NOTE 2. SUMMARY OF SIGNIFICANT ACCOUNTING POLICIES (CONTINUED)

D. STOCKHOLDERS' EQUITY

The Company accounts for stock transactions with nonemployees based on the fair
value of the consideration received. Stock transactions with employees are
accounted for based on the fair value of the consideration received or the fair
value of the equity instruments issued, whichever is more readily determinable.

E. USE OF ESTIMATES AND ASSUMPTIONS

The preparation of financial statements in conformity with generally accepted
accounting principles requires management to make estimates and assumptions that
affect the reported amounts of assets and liabilities and disclosure of
contingent assets and liabilities at the date of the financial statements and
the reported amounts of revenues and expenses during the reporting period.
Actual results could differ from those estimates.

F. INCOME TAXES

Income taxes are provided in accordance with Statement of Financial Accounting
Standards No. 109 (SFAS 109), Accounting for Income Taxes. A deferred tax asset
or liability is recorded for all temporary differences between financial and tax
reporting and net operating loss carryforwards.

Deferred tax expense (benefit) results from the net change during the year of
deferred tax assets and liabilities.

Deferred tax assets are reduced by a valuation allowance when, in the opinion of
management, it is more likely than not that some portion of all of the deferred
tax assets will be realized. Deferred tax assets and liabilities are adjusted
for the effects of changes in tax laws and rates on the date of enactment.

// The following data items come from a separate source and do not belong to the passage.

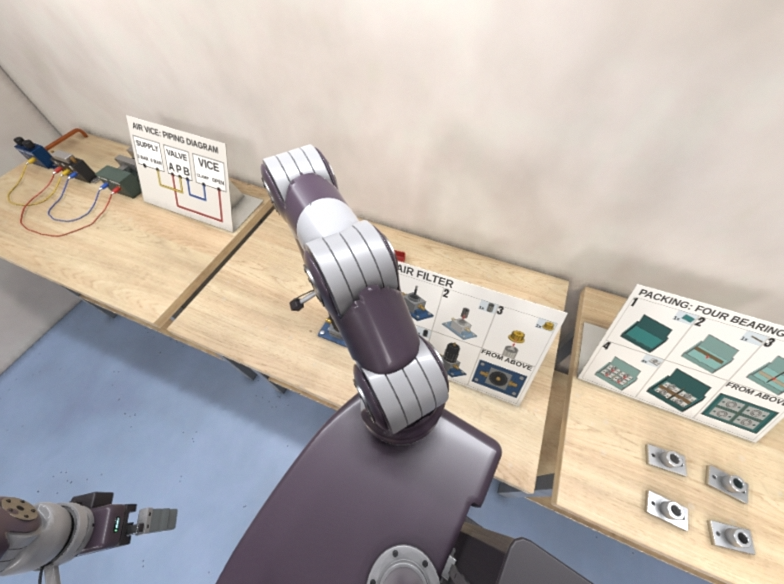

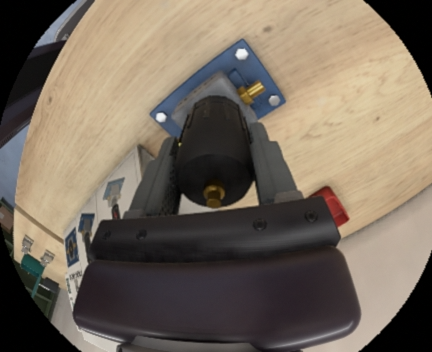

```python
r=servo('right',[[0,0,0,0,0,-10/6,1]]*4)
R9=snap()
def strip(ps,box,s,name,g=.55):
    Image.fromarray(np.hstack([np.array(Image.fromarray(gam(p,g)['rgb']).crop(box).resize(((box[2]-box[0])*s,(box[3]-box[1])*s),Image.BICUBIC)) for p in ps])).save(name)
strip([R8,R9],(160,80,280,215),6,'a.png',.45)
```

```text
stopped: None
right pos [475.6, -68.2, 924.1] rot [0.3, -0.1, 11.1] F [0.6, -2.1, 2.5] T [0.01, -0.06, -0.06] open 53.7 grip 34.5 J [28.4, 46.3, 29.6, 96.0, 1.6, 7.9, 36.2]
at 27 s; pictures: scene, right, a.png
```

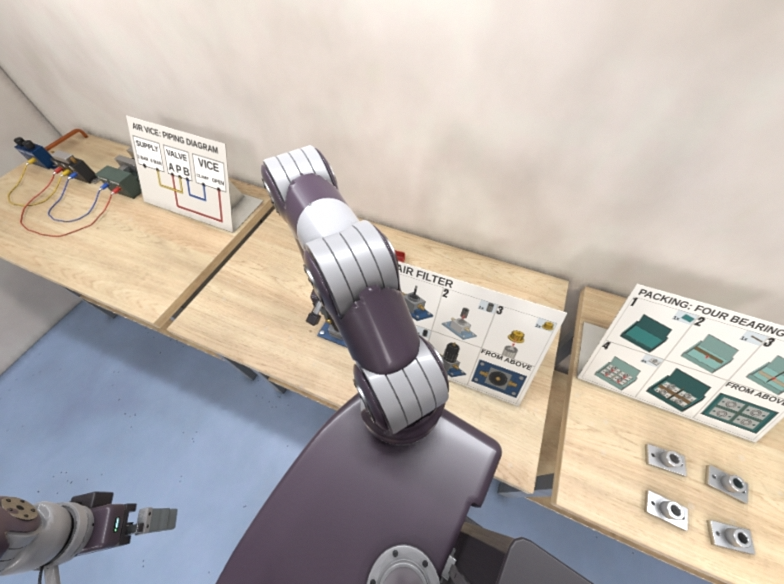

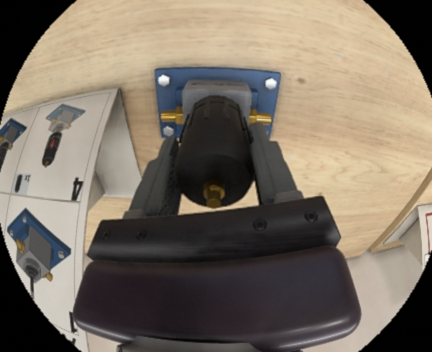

G. CONCENTRATION OF CREDIT RISK

Financial instruments that potentially subject the Company to significant
concentrations of credit risk consist principally of cash deposits. This cash is
on deposit with a large federally insured bank. The Company has not experienced
any losses in cash balances and does not believe it is exposed to any
significant credit risk on cash and cash equivalents.

H. RECENT ACCOUNTING PRONOUNCEMENTS

The Company does not expect any recent accounting pronouncements to have a
material impact on its financial statements.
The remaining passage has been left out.